И только через два или три дня я разобрала ворох пакетов, оставшихся от посылки. Выкинуть я их не могла, для меня это было похоже на святотатство. Да, ничего смешного. И тут под ворохом целлофана нащупала маленький прямоугольник. Почему я не увидела сразу? Настоящий алый цветок с пятью лепестками, запаянный в брикет из белого стекла. Именно такой, как я себе представляла: можно любоваться, невозможно дотронуться.
А спустя четверо суток ты пропал. Отовсюду, со всех радаров. Я спрашивала и спрашивала: «Ты где? Что произошло??» Мои сообщения висели непрочитанные. Ты молчал.
Я вспомнила один наш разговор о возрасте и смерти. Когда ты сказал: «Чем старше, тем любопытнее становится жить. И ещё ведь умереть предстоит – тоже интересно».
Мы никогда не звонили друг другу, так у нас было заведено. А тут я набрала твой номер и безнадёжно зависла на длинных гудках.
В общей сложности я позвонила тебе одиннадцать раз. На двенадцатый раз трубку взяла незнакомая женщина и молодым прохладным голосом известила: «Мы похоронили его вчера. Сердечная недостаточность».

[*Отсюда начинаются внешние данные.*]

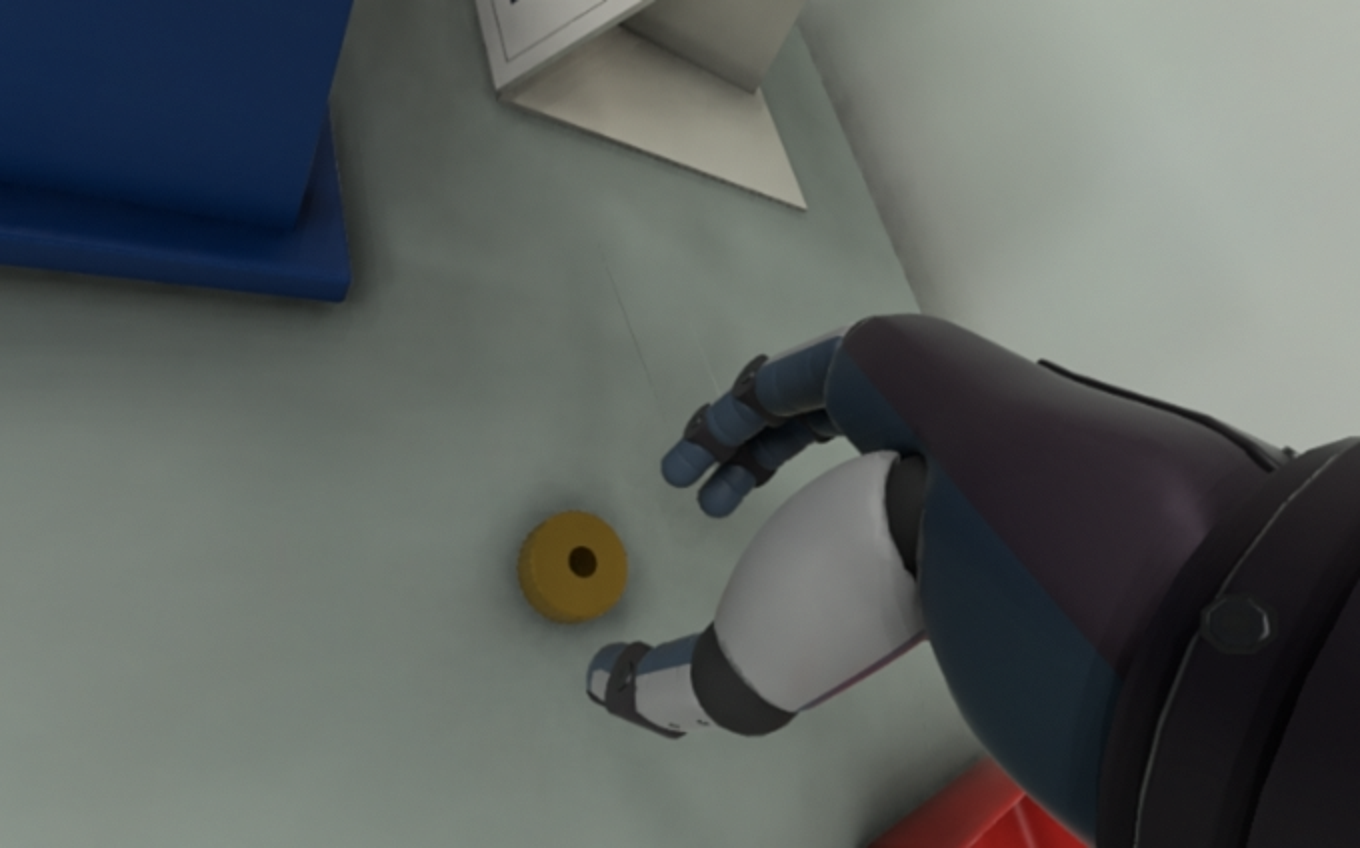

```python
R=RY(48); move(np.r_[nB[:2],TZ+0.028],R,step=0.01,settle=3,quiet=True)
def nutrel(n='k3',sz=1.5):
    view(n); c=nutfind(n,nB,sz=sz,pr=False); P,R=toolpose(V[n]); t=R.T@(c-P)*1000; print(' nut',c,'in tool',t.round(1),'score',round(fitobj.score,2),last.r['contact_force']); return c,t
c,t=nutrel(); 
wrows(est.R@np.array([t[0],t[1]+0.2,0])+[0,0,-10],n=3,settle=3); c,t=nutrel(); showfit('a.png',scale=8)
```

Когда я назавтра проснулась в слезах и пожелала тебе доброго утра, а ты снова не ответил, я подумала, что можно выплакать хоть целую солёную реку и она без остатка растворится в этом океане интернета. Но я всё же хотела бы знать, в каком запаснике, в каком проклятом и драгоценном кэше Гугла уцелел, сохранился наш с тобой рай, который точно был – вот где-то здесь, в двух шагах от реальности, до которой мы не успели дожить.
Защита Лауры[1]
В 16 лет я вдруг выяснил, что настоящее имя любви – Лаура, Лора. Так звали подругу моей матери. Она была старше меня на 20 лет, но это не имело ровно никакого значения. Одним лишь фактом своего близорукого и длинноногого существования (не говоря уже о проблесках взаимности) она упраздняла безнадёжность провинциальной тоски и превращала мир в полигон счастья. С точки зрения моей мамы это был не просто ужас, а «ужас-ужас-ужас». Когда нелегальный любовный сюжет, словно лох-несское чудовище, всплыл на поверхность, мне было сообщено, что это патология, «у нормальных людей так не бывает». Но, во-первых, я с лёгкостью соглашался быть ненормальным, а во-вторых, на тот момент меня уже настигла внушительная доза облучения французской литературой, и я успел, например, вычитать из биографии Бальзака, что первую, самую главную возлюбленную 22-летнего провинциала Оноре, 45-летнюю госпожу де Берни, тоже звали Лорой. По крайней мере, это означало, что я не один такой урод.
Что касается дальнейших сердечных коллизий, то надо ли перечислять неизбежные прививки взрослости, благодаря которым твоя последняя жизнь бесчувственной монетой закатывается в глухую щель между подобием и подобием на фоне зияющего отсутствия оригинала?
Ещё до того как мне попали в руки наброски «The Original of Laura», напечатанные в виде книги, я прочёл не менее десятка рецензий с резкими, буквально уничтожительными нападками на этот несчастный текст и на тех, кто посмел его опубликовать. Процитирую для примера статью[2] живущего в Нью-Йорке философа и критика Бориса Парамонова, который собрал самые расхожие обвинительные ингредиенты и подал их под самым ядовитым соусом.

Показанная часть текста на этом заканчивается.